Em fevereiro deste ano, o juiz Ricardo Coronha Pinheiro, que julga o atual processo contra o ex-catador, negou à defesa o pedido de diligências sob o argumento de que o registro e as imagens seriam desnecessários para o desfecho do processo. Se atendido, o DDH afirma que poderia mudar o rumo do caso. 

“É uma visão clássica de um juízo que tem o entendimento conservador sobre o tema de diligências. Ele é o destinatário da prova, ele pode modificar o pedido de defesa. Só que, na verdade, a gente mostrou que não é impertinente. É uma informação importante para o processo.”, explicou o advogado de Rafael, acrescentando: “O STF tem várias decisões atribuindo esse poder ao juiz. O nosso sistema de justiça criminal é falho em geral. Não estou falando do perfil de um juiz, estou partindo de um diagnóstico de dados que juízes atuam conservadoramente”.

A defesa destaca ainda duas características comuns das duas prisões de Rafael: nos dois casos, ele foi preso apenas com base na palavra dos policiais — algo propiciado pela súmula 70 no estado do Rio de Janeiro — e adiciona um trecho do processo publicado pelo TJRJ no último dia 20 de abril: “a sua personalidade voltada para a criminalidade”. 
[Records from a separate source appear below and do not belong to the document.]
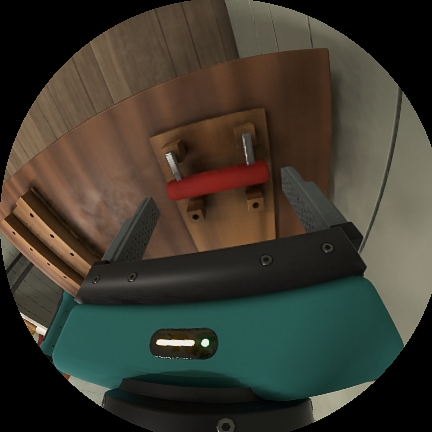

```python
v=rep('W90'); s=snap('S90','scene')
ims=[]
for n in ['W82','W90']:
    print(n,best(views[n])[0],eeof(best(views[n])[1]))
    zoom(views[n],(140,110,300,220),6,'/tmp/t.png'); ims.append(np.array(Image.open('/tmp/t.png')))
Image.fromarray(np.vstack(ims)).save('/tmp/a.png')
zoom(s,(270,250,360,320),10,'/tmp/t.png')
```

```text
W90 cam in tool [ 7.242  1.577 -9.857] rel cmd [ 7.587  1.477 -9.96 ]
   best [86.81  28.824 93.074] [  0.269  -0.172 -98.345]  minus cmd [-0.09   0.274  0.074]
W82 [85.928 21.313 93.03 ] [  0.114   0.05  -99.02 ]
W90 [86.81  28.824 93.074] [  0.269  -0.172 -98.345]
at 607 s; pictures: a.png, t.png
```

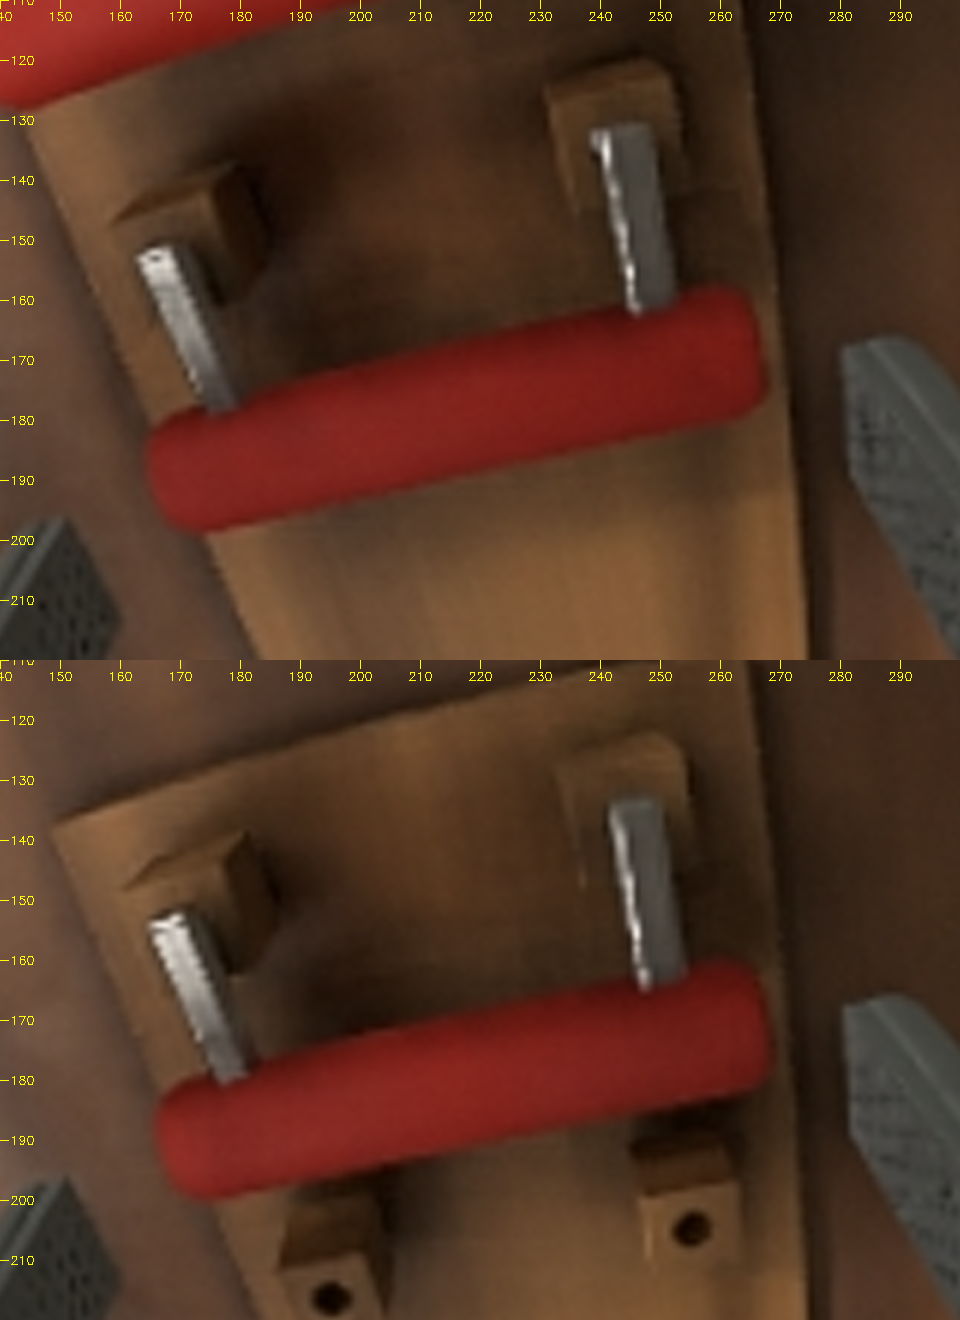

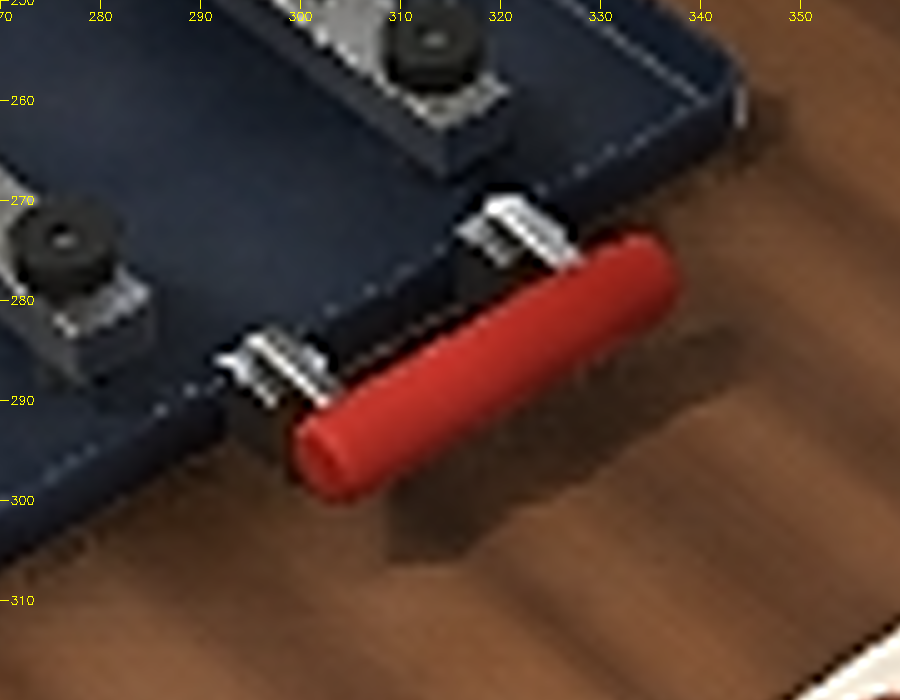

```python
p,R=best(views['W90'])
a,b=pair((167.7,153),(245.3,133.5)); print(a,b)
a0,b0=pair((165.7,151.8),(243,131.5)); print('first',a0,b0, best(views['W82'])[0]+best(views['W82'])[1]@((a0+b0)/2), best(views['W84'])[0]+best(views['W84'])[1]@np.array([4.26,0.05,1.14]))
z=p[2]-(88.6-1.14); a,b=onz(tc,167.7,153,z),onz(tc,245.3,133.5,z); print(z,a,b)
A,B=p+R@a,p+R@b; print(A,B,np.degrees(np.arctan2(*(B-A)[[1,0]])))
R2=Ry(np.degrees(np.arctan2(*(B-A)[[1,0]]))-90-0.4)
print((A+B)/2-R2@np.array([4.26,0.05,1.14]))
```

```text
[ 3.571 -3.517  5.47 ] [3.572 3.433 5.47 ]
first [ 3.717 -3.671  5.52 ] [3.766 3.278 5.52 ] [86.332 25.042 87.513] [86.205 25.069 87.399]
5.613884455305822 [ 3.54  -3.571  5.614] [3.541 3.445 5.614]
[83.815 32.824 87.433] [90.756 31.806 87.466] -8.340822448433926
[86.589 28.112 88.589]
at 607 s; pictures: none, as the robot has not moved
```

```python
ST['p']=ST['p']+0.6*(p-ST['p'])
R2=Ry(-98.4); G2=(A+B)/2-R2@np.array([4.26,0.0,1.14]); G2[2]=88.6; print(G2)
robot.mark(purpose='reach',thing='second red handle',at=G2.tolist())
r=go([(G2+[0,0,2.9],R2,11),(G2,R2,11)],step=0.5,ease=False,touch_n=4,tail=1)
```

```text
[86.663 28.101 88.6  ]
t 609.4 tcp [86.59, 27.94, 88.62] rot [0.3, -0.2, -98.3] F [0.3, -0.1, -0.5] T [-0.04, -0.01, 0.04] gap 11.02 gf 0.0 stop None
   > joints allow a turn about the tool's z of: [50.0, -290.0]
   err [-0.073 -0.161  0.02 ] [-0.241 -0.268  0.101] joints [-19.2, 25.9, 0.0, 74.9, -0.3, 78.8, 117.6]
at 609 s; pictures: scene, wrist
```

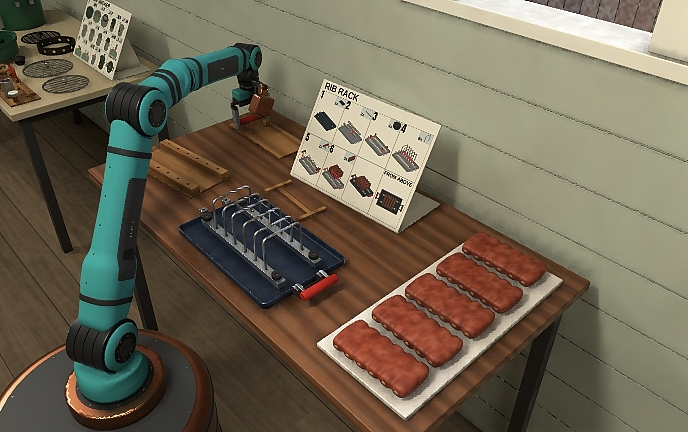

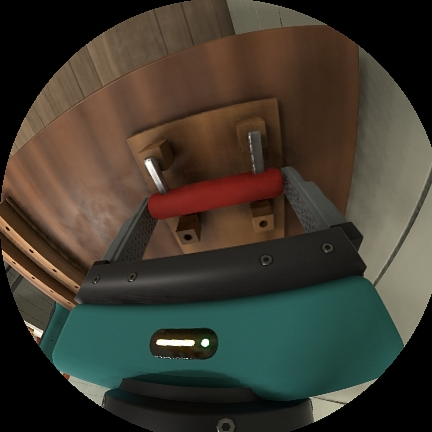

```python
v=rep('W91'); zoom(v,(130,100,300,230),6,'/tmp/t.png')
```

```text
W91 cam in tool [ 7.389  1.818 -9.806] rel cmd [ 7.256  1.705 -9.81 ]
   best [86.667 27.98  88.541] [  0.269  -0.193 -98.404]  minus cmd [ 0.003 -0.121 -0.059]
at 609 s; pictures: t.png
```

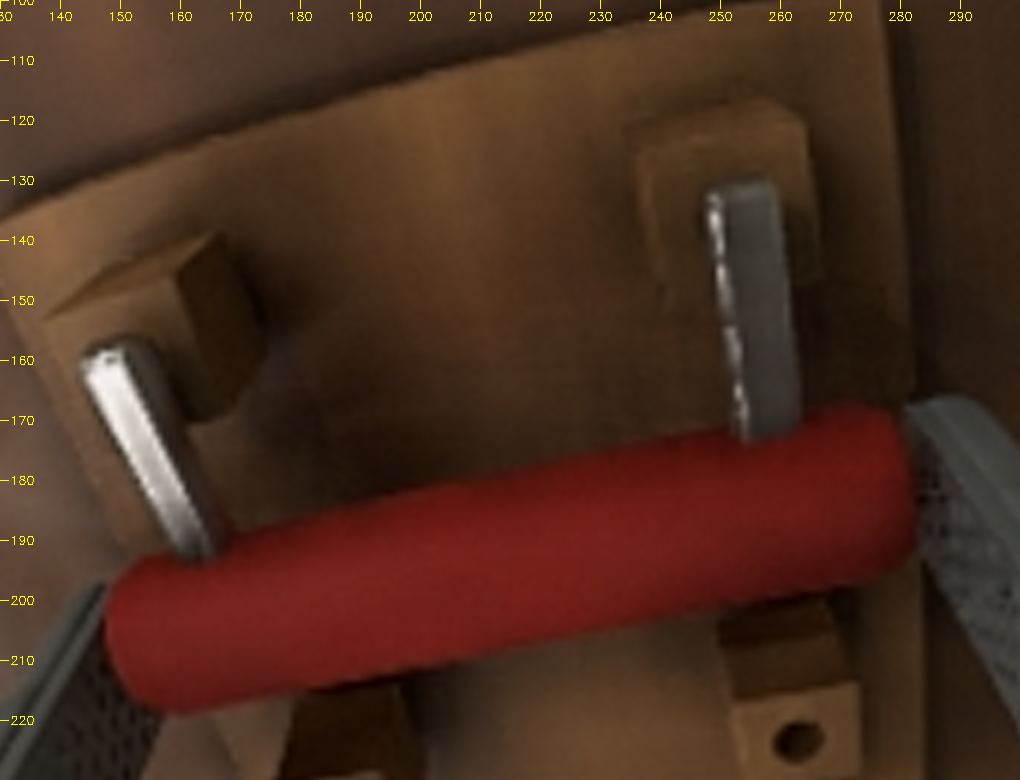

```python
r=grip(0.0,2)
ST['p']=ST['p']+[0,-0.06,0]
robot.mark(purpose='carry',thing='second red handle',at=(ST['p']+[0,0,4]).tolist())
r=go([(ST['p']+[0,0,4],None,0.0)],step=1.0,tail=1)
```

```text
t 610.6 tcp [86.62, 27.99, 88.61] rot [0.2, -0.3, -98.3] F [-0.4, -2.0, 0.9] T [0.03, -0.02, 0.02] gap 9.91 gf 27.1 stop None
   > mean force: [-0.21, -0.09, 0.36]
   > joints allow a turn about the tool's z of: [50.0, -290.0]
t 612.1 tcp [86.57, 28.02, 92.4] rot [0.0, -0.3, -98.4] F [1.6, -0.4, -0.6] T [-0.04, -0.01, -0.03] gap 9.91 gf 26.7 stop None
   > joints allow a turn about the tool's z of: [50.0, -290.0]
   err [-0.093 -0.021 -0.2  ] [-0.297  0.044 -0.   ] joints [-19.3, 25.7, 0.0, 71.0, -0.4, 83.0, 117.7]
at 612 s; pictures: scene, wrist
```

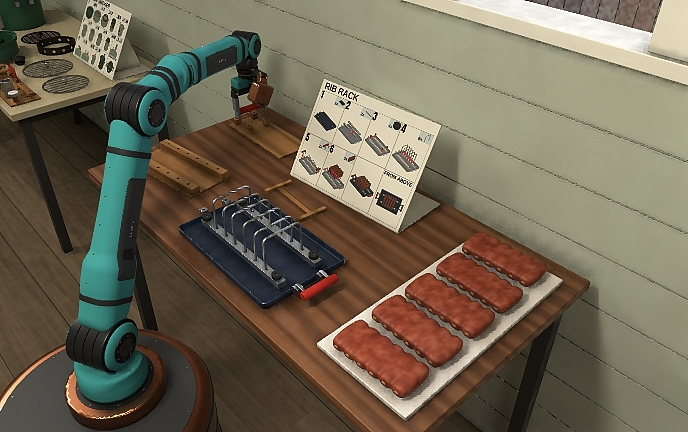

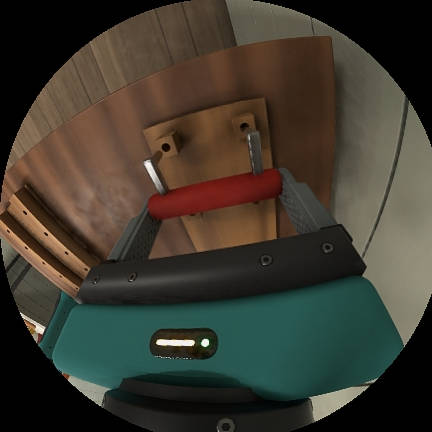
“A maioria das fundamentações dos tráficos de droga no Rio partem da súmula 70 do Tribunal, que diz que a palavra dos policiais é suficiente quando é prova única para condenar alguém. Como policiais que têm atuação de flagrante forjado vão admitir o flagrante? É algo que vulnerabiliza a defesa. Enfrentar um tema sumulado em toda essa conjuntura é muito mais complicado”, completou Carlos Eduardo.